Si el texto verniano estigmatiza las desgracias del encierro y la inacción, del mismo modo —en franca “resolución” paradojal— plantea los peligros de una hiperacción y una vida sobremotivada por estímulos constantes, en muchos casos imposibles de asimilar por el alma humana. Si en el comienzo la novela parece maldecir la “lentitud flamenca”  —que impide que la gente se meta en política o entable duelos — como consecuencia de la “oxígena pandemia”, fenómenos de intensa aceleración provocan irrisión: en el teatro local de Quiquendone el cuarto acto de Los Hugonotes de Meyerbeer será representado con un frenesí tal que sus largas seis horas se verán comprimidas a escasos dieciocho minutos.

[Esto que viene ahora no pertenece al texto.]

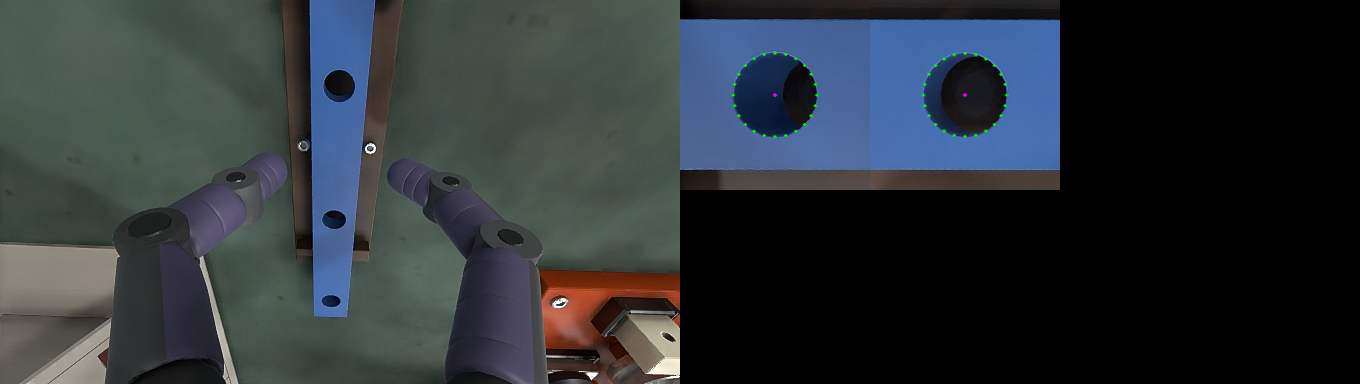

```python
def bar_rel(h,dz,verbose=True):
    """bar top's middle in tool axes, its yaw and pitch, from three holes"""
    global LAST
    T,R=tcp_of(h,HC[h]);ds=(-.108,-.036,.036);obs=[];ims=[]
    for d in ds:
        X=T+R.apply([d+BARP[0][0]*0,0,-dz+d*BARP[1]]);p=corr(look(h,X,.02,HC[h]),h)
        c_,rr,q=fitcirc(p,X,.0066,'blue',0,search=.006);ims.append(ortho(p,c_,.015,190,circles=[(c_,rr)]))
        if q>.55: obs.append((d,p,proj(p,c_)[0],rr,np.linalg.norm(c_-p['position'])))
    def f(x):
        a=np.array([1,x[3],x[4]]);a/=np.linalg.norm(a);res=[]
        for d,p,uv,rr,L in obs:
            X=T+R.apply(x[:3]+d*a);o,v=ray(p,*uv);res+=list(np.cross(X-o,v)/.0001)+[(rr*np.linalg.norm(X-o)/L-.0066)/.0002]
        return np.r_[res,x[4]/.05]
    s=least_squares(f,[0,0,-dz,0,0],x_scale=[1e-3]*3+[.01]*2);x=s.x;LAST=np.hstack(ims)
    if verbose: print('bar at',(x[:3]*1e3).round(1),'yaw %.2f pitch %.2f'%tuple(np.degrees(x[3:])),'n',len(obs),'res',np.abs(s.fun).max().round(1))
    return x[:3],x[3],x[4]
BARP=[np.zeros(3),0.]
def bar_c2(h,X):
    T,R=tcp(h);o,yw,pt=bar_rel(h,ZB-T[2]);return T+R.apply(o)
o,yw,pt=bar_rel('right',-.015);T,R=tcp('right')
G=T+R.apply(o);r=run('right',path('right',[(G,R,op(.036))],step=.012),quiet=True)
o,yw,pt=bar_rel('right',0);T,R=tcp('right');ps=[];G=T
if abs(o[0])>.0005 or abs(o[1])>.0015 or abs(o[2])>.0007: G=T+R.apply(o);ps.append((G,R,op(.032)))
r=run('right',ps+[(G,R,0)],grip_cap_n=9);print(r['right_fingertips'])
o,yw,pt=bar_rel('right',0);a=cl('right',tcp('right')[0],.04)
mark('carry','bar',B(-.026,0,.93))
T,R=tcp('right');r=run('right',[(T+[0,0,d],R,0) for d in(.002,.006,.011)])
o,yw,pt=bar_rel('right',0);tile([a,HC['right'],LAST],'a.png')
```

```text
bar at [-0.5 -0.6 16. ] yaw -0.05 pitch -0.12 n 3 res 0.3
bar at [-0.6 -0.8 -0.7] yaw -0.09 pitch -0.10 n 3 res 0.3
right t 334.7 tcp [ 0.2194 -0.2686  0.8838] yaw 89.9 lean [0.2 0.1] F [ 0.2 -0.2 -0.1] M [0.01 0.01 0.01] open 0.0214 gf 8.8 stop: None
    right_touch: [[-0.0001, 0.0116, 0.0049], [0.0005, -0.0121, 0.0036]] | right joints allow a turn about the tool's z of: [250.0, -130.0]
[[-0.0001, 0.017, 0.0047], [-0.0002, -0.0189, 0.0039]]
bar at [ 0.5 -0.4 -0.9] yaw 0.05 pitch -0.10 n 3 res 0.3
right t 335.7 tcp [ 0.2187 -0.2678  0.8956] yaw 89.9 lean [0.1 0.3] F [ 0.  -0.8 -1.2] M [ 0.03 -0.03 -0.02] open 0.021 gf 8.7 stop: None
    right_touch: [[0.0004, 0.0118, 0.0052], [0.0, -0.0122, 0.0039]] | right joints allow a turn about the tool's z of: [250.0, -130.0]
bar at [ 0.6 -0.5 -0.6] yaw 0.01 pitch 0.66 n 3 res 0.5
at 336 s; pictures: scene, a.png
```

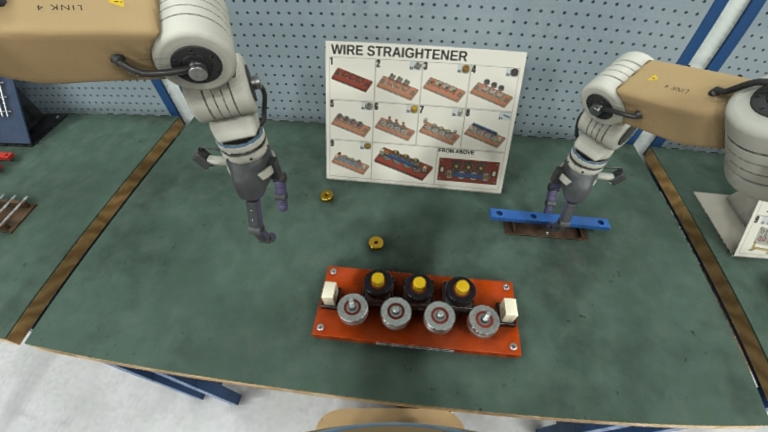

La “epidemia de la vitalidad” que azota a los habitantes del pueblo de Verne —antes calmos y quedos en la tranquilidad de sus hogares— nos hace pensar también —desde los confinamientos actuales de aislamiento obligatorio, la reducción drástica de la movilidad y el distanciamiento social con base en la teoría matemática de los grafos— en los extendidos males de nuestro mundo contemporáneo. ¿Acaso no son las crisis pandémicas “aceleradores de la historia” que permiten que tendencias que ya estaban “en el aire” precipiten su aparición y produzcan peripatéticos cambios de hábitos?

6.

Jules Verne — quien ya había indagado en los “beneficios” de la sobreventilación en su inolvidable Alrededor de la luna (1869)— escribió pocos obras tan efectivas como este “experimento” del Doctor Ox publicada en 1874, el mismo año en que da a conocer La Vuelta al Mundo en ochenta días acaso su texto más célebre. Las inquietantes postulaciones del autor de Paris en el siglo XX apelan a los intereses y a la posibilidades de máxima de la ciencia y a sus intentos paroxísticos en los que —ya sea por confeso desconocimiento del mal o por llana convicción— sociedades enteras pueden transformarse en involuntarios cobayos de antojos políticos, económicos, sociales o sanitarios hasta tanto la “verdad” se rebele como “progreso”, vacuna o superadora organización social. Verne  —que practicó como nadie la “novela de anticipación” a través de su vasta fantasía creadora—   pensó sin embargo que los límites de sus visiones debían ser limitados o estrechos: no deseaba imaginar nada que no pudiera realizarse alguna vez de acuerdo a las posibilidades de la ciencia de su época: “En resumen, y para concluir, la virtud, el valor, el talento, el ingenio, la imaginación, todas esas cualidades o facultades, ¿son tan sólo una cuestión de oxígeno?”